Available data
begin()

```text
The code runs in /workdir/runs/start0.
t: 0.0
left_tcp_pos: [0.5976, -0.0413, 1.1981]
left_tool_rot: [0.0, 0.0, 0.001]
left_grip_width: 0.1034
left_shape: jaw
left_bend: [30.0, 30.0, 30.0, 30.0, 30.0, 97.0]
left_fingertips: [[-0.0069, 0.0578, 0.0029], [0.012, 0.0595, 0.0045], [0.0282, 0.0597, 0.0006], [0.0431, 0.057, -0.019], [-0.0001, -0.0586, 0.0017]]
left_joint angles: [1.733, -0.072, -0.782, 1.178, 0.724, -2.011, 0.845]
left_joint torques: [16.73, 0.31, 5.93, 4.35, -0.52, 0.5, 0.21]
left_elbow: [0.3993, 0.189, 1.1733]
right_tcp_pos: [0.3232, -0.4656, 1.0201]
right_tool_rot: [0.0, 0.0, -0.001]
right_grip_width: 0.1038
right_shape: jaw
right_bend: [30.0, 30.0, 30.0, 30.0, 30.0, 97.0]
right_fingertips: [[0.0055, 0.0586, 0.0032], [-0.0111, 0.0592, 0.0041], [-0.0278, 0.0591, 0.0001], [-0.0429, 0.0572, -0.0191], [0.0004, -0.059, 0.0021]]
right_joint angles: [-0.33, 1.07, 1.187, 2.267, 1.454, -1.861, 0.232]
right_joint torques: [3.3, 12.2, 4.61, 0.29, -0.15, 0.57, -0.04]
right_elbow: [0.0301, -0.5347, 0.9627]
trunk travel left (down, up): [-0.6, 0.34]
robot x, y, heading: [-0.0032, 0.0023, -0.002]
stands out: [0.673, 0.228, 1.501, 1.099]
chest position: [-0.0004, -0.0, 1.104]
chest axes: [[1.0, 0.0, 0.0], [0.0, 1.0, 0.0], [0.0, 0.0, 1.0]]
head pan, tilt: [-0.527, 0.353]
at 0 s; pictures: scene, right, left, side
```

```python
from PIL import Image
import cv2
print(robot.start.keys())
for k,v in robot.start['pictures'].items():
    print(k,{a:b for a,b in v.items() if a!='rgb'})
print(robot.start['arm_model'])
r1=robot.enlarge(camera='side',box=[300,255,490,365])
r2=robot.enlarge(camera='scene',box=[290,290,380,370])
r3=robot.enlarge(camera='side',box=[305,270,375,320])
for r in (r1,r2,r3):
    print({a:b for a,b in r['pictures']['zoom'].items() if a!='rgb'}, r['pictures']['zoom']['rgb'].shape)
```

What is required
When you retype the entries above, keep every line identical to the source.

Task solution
begin()

```text
The code runs in /workdir/runs/start0.
t: 0.0
left_tcp_pos: [0.5976, -0.0413, 1.1981]
left_tool_rot: [0.0, 0.0, 0.001]
left_grip_width: 0.1034
left_shape: jaw
left_bend: [30.0, 30.0, 30.0, 30.0, 30.0, 97.0]
left_fingertips: [[-0.0069, 0.0578, 0.0029], [0.012, 0.0595, 0.0045], [0.0282, 0.0597, 0.0006], [0.0431, 0.057, -0.019], [-0.0001, -0.0586, 0.0017]]
left_joint angles: [1.733, -0.072, -0.782, 1.178, 0.724, -2.011, 0.845]
left_joint torques: [16.73, 0.31, 5.93, 4.35, -0.52, 0.5, 0.21]
left_elbow: [0.3993, 0.189, 1.1733]
right_tcp_pos: [0.3232, -0.4656, 1.0201]
right_tool_rot: [0.0, 0.0, -0.001]
right_grip_width: 0.1038
right_shape: jaw
right_bend: [30.0, 30.0, 30.0, 30.0, 30.0, 97.0]
right_fingertips: [[0.0055, 0.0586, 0.0032], [-0.0111, 0.0592, 0.0041], [-0.0278, 0.0591, 0.0001], [-0.0429, 0.0572, -0.0191], [0.0004, -0.059, 0.0021]]
right_joint angles: [-0.33, 1.07, 1.187, 2.267, 1.454, -1.861, 0.232]
right_joint torques: [3.3, 12.2, 4.61, 0.29, -0.15, 0.57, -0.04]
right_elbow: [0.0301, -0.5347, 0.9627]
trunk travel left (down, up): [-0.6, 0.34]
robot x, y, heading: [-0.0032, 0.0023, -0.002]
stands out: [0.673, 0.228, 1.501, 1.099]
chest position: [-0.0004, -0.0, 1.104]
chest axes: [[1.0, 0.0, 0.0], [0.0, 1.0, 0.0], [0.0, 0.0, 1.0]]
head pan, tilt: [-0.527, 0.353]
at 0 s; pictures: scene, right, left, side
```

```python
from PIL import Image
import cv2
print(robot.start.keys())
for k,v in robot.start['pictures'].items():
    print(k,{a:b for a,b in v.items() if a!='rgb'})
print(robot.start['arm_model'])
r1=robot.enlarge(camera='side',box=[300,255,490,365])
r2=robot.enlarge(camera='scene',box=[290,290,380,370])
r3=robot.enlarge(camera='side',box=[305,270,375,320])
for r in (r1,r2,r3):
    print({a:b for a,b in r['pictures']['zoom'].items() if a!='rgb'}, r['pictures']['zoom']['rgb'].shape)
```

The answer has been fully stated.